Have you seen anything on the extent to which bloggers have influence?

– We have seen bloggers’ blog, not the comments. But one gets an idea when they answer questions from readers. That leaves you with an impression of what the readers ask about. What we see is that the genre is instructive. Bloggers give readers training on how they can do things.

– I think they perceive to be seen and heard. But not always the way they want.Sometimes they participate on their own terms, and participate in debates. Then I think they feel that participating in public debate is power, and that they have influence. But it also happens that they receive unwanted attention on things they have written, that they do not want to be known for.

Easy to see advertising

Bakke also revealed that the majority of bloggers writing between four and five posts daily, in a more or less orderly mix of sponsor-controlled and private media.There is not anyone who is equally good to mark the former, but Bakke still think there are few who are fooled by unbranded advertising poster.

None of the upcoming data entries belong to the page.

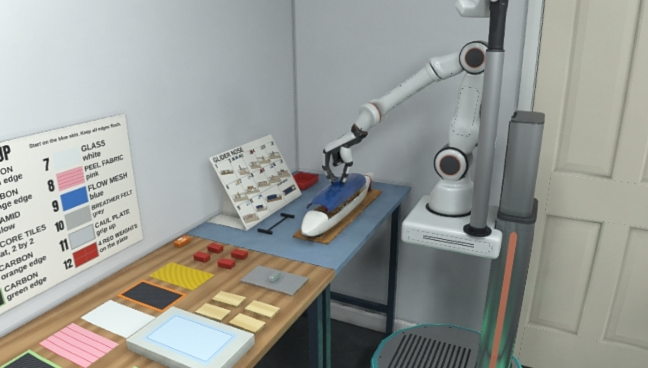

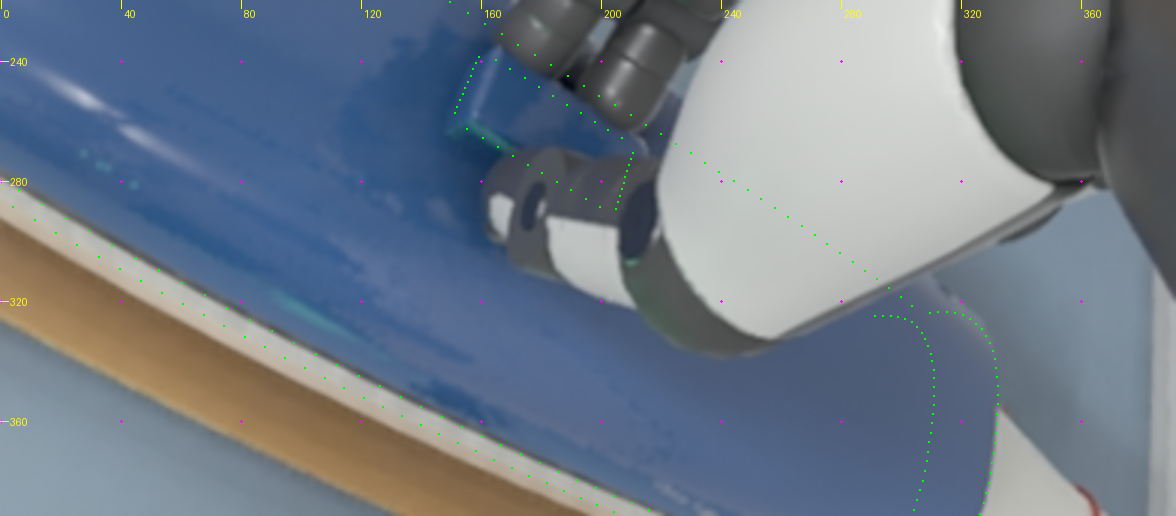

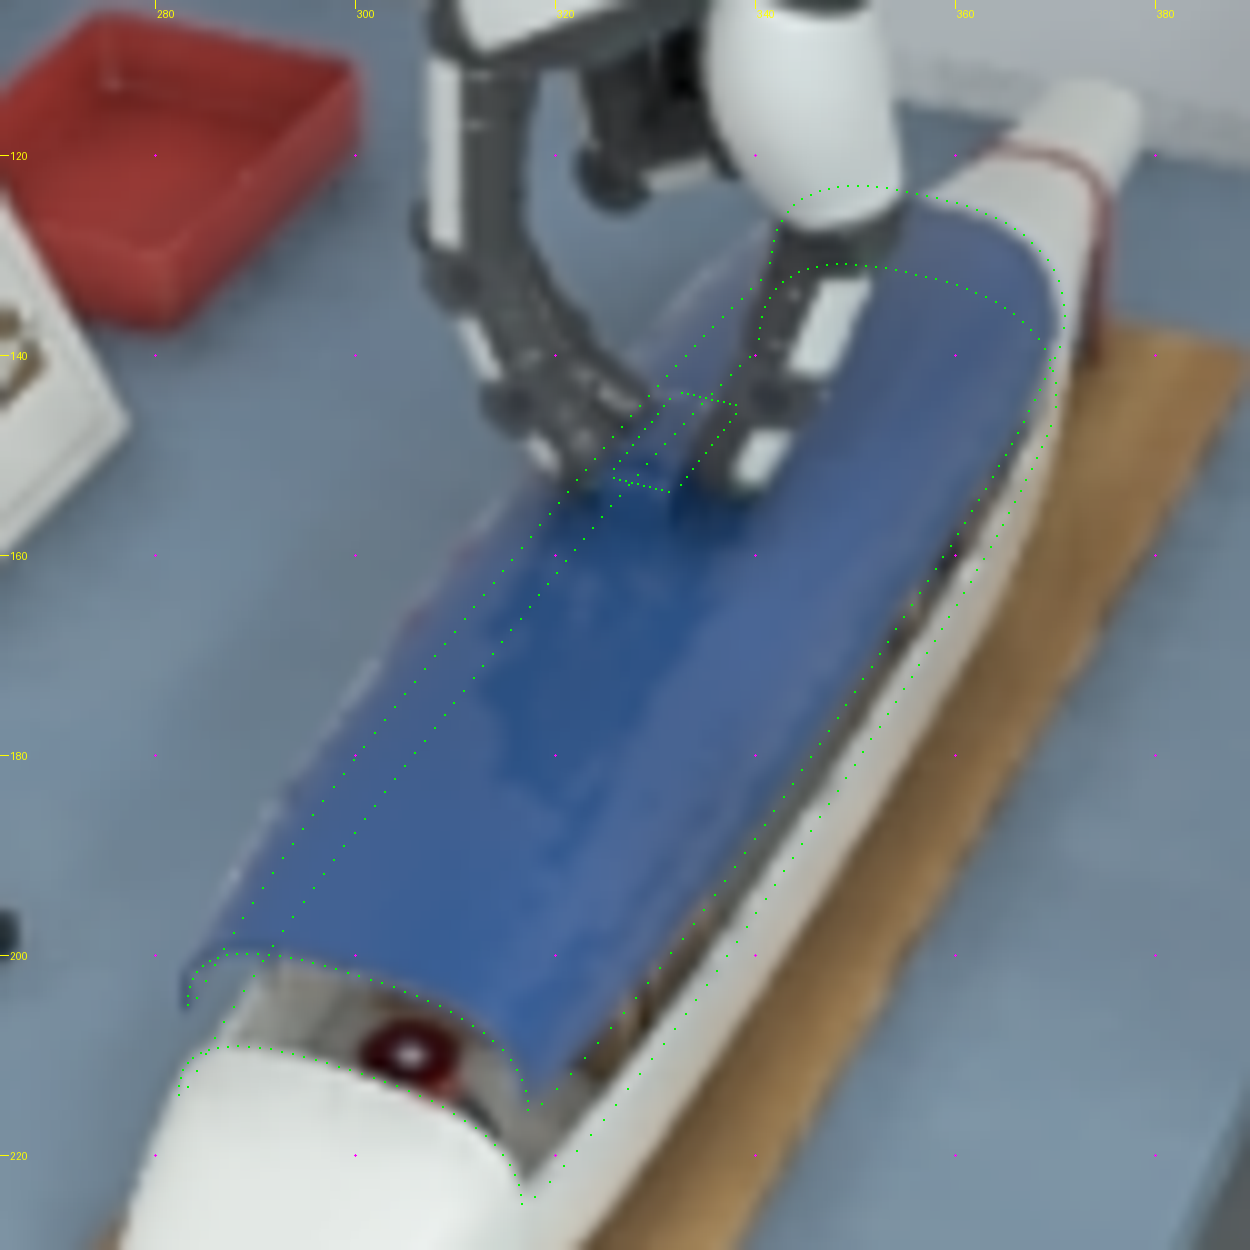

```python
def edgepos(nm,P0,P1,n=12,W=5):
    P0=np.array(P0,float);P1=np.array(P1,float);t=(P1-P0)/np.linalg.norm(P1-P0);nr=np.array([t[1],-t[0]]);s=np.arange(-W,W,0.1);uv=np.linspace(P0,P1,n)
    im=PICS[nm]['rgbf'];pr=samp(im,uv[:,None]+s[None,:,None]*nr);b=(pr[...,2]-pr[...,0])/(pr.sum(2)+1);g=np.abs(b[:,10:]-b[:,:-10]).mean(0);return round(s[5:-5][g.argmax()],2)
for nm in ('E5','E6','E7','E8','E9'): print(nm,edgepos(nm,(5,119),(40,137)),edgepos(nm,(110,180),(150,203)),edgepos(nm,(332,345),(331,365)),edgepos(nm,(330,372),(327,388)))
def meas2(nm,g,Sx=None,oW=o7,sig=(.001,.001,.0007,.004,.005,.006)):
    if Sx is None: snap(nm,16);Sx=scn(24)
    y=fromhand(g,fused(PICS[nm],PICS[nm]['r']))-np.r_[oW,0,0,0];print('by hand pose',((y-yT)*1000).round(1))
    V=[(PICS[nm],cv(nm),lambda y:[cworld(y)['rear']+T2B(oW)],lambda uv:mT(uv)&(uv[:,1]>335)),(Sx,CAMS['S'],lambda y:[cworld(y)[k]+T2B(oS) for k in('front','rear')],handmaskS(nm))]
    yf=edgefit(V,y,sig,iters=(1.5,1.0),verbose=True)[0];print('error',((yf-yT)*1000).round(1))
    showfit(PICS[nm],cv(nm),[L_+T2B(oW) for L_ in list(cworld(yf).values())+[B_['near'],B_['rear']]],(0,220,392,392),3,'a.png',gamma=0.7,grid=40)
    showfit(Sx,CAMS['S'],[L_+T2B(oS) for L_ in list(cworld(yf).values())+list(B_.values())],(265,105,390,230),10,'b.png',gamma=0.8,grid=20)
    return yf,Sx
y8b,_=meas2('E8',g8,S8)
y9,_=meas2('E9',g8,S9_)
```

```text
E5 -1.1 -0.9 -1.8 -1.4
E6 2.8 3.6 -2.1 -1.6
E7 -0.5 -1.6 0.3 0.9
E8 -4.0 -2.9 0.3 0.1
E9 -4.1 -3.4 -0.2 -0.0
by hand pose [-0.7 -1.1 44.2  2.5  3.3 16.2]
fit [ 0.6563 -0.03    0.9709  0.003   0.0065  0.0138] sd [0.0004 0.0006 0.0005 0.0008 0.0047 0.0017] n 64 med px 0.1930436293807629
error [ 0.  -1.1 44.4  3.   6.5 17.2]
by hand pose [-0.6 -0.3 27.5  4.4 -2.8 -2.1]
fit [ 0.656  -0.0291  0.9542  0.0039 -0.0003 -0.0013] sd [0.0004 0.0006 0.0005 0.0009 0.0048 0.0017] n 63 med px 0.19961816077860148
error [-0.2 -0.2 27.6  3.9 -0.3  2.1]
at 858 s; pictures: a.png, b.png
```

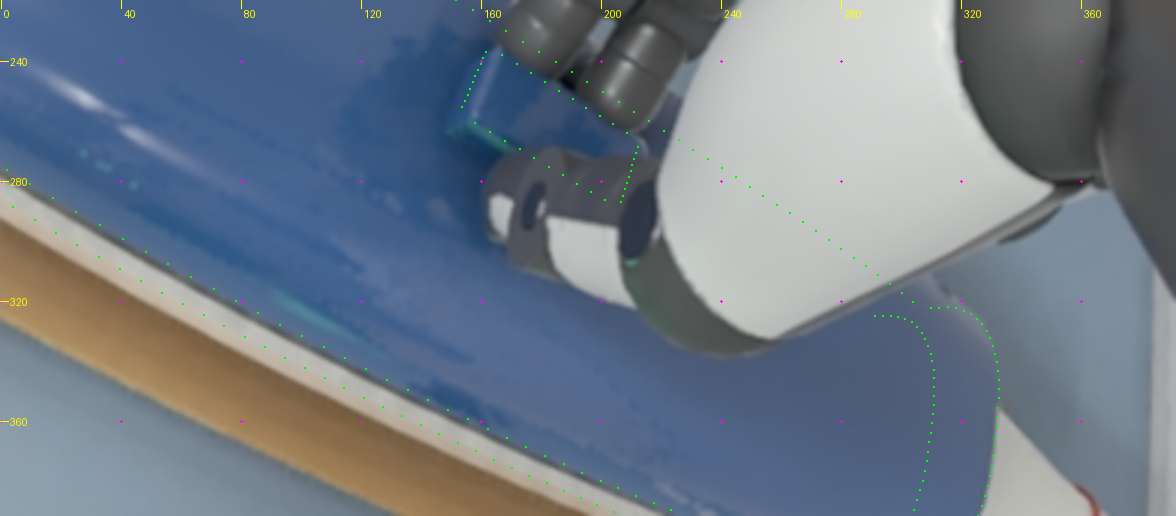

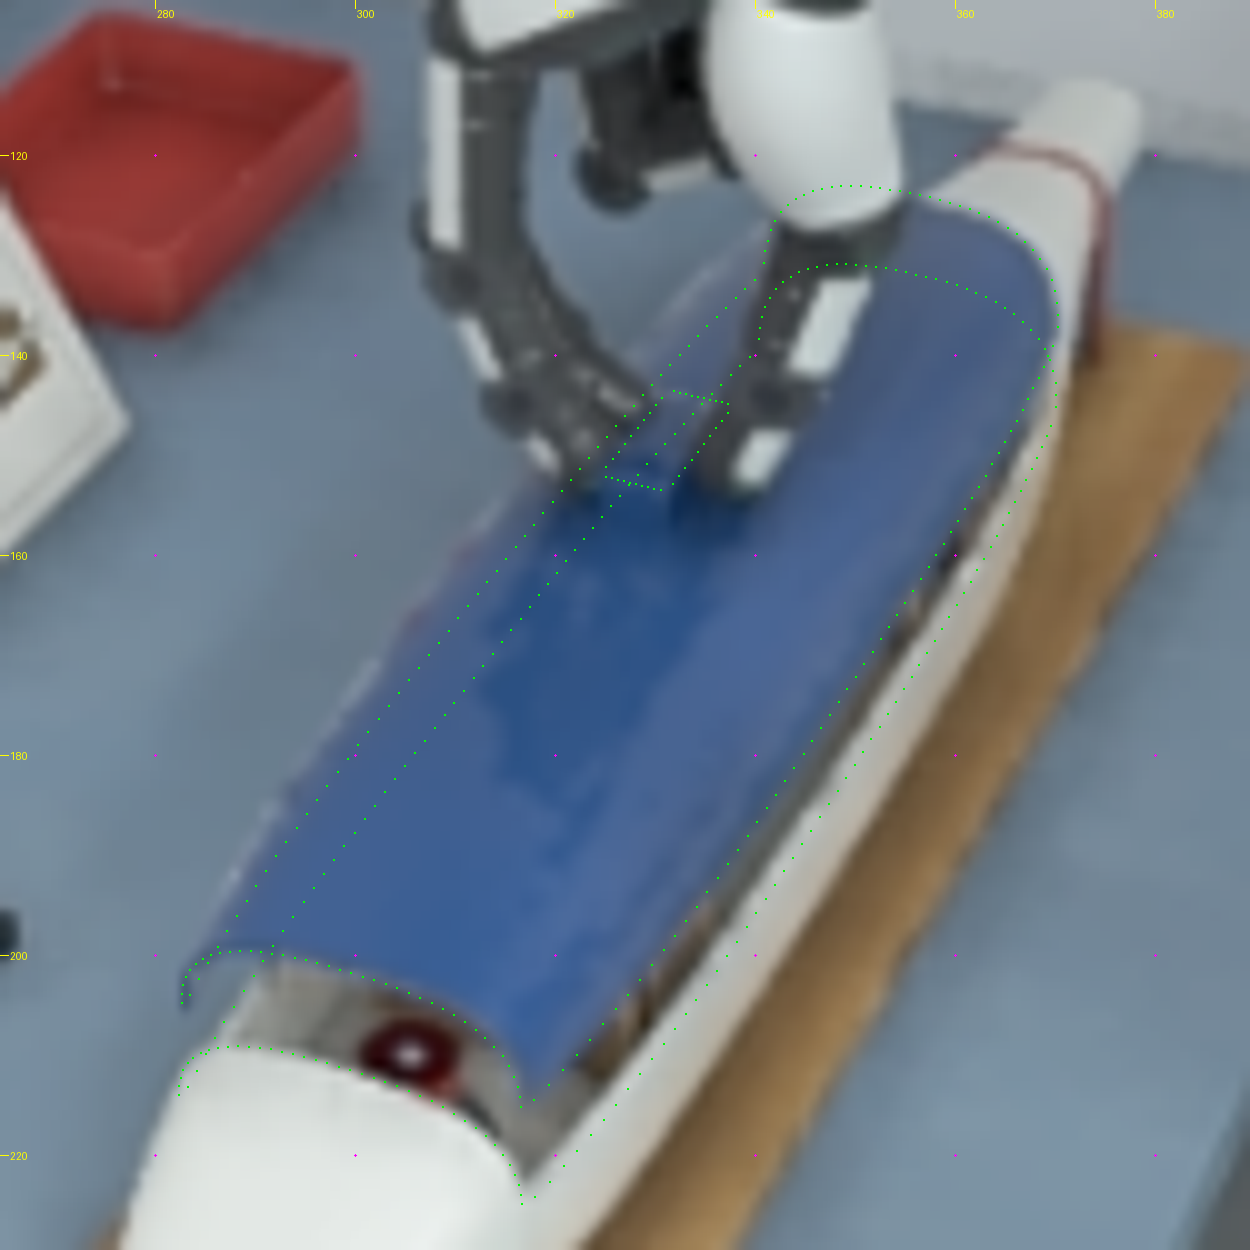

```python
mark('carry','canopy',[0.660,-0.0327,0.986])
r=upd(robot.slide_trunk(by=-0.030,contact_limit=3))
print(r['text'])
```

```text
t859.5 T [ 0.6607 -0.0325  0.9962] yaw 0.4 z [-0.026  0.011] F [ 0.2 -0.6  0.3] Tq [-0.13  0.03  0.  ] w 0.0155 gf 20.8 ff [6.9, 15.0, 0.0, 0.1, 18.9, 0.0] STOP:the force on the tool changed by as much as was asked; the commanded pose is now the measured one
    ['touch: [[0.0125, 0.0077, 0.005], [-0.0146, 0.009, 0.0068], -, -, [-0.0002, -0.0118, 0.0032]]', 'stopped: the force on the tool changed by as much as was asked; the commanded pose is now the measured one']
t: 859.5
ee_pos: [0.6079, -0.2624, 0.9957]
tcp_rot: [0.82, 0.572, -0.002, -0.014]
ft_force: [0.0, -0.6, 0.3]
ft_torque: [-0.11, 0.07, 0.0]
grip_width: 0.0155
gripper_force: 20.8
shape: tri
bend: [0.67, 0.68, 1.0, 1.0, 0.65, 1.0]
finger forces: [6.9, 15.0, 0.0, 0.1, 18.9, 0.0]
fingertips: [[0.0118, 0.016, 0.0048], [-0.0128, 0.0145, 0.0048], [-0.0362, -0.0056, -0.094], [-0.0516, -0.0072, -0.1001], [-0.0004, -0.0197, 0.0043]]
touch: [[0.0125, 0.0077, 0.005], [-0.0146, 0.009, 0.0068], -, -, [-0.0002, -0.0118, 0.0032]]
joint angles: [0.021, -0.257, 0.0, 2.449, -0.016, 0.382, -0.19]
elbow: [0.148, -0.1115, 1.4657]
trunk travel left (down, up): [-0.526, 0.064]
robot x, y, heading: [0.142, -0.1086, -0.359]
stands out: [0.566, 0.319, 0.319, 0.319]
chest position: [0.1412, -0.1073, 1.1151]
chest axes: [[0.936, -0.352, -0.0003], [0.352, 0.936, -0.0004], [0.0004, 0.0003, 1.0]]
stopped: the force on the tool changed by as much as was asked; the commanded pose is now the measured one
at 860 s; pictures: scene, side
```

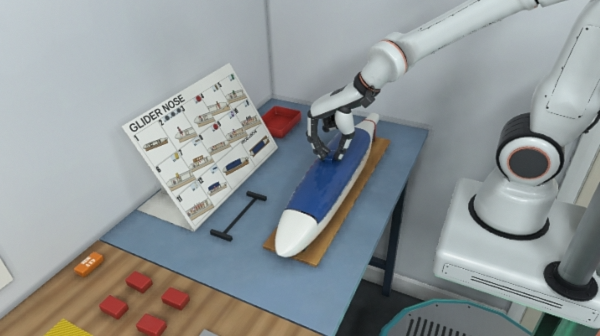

– It is very easy to see what is advertising and what is not. The design of the advertising inserts are very similar. There are product names and links to where you can buy the products. They also writes often that they have received the products in the mail, so they are clear that they did not buy it himself. As a reader, I find it easy to distinguish.

– The blog is still a young genre, and it is under development. The bloggers are trying to find out what is their place in public. But there is yet another challenge to find the balance between the blog as a source to participate in public debate and blog as a marketing channel. I think they are on the right path.